Similar to brick construction bales are laid in an interlocking manner to ensure a stronger, more stable wall.
Footings are typically concrete but there have been successful examples of using rubble trench and rubber tyre footings, and several straw bale buildings in Australia are built on piers, bearers and joists.
Wall heights are limited, however, to a recommended maximum height of 2.5 metres when using standard sized bales. In addition, openings for windows and doors should not exceed 50 per cent of any given wall surface area and the maximum unbraced wall length is limited to around six metres.
“Although it is possible to build strong and effective single storey straw bale structures, it is often easier to ensure BCA compliance and predictable engineering outcomes if the walls are constructed as infill elements between load bearing frames,” recommends the ‘Your Home’, Australian Government website.
To ensure compliance with building codes, most use frames of timber or steel. Framed construction gives more freedom for wall and opening placements, even enabling partly cantilevered floor construction not possible in a load bearing straw bale structure.
Protection from rain, fire and rodents is crucial. Traditional wall claddings such as corrugated steel sheets are not sufficient as they do not seal the bale surface. Therefore, render is the only really viable solution – either cement, lime and sand; lime putty and sand; or earthen render.
Long-term or repeated exposure to water is one of the biggest risks to the durability of the structure. If the moisture content is more than 20 per cent by weight, then fungi will produce enzymes that break down straw cellulose within two to three weeks. In this regard, rice straw is a better than wheat straw as its high silica content improves rot resistance.
Provided the straw is protected and not allowed to get waterlogged, straw bale buildings may have a lifespan of 100 years or more.
Perhaps the biggest perception issue is that of fire safety. But here straw gets an unnecessarily bad name.
Fire can’t burn without oxygen. Because the dense walls provide a nearly airless environment, the fire resistance of compacted straw is very good.
In July 2002, CSIRO undertook tests on three kinds of standard size rendered straw bales (earth; lime and sand; lime, sand and cement) which produced a two-hour fire rating.
More recently, sustainable designer Joost Bakker tested, with the help of CSIRO, what he said was Australia’s first bushfire resistant straw house. Made with straw bale insulation and set in a recycled steel frame with magnesium oxide cladding, using a bushfire simulator in Moggo, NSW, he found the house could withstand temperatures of more than 1,000 degrees.
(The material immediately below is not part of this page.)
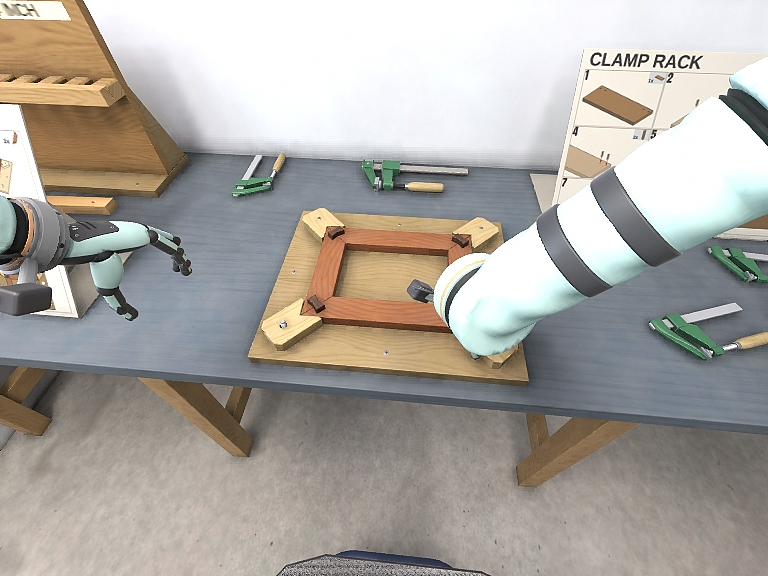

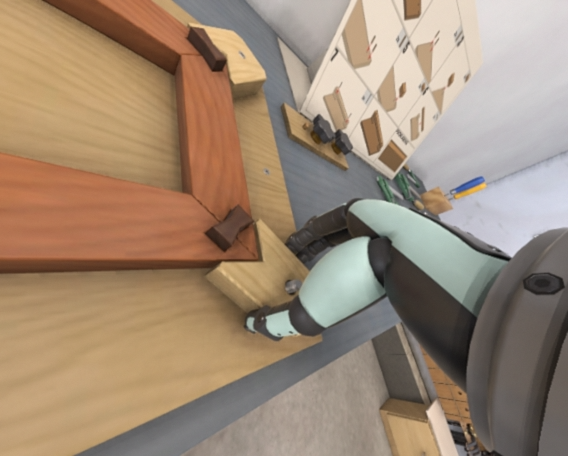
“The Austrian government rates a straw bale house as a one-and-a-half day burn time,” said Bakker. “Whereas a conventional house is 90 minutes.”
So what of the future?
Researchers and building product manufacturers are continuing in their quest to make straw bale more accessible to the mainstream market.
This has seen the development of prefabricated wall panels using straw bale for insulation. A prefabricated product can be certified as fit for use by industry bodies, making it much more acceptable to builders, financiers and insurers. And now countries from the UK to Belgium to Canada are making prefabricated straw bale systems more widely available.
The potential not only for more straw bale homes but for entire straw bale communities is certainly there.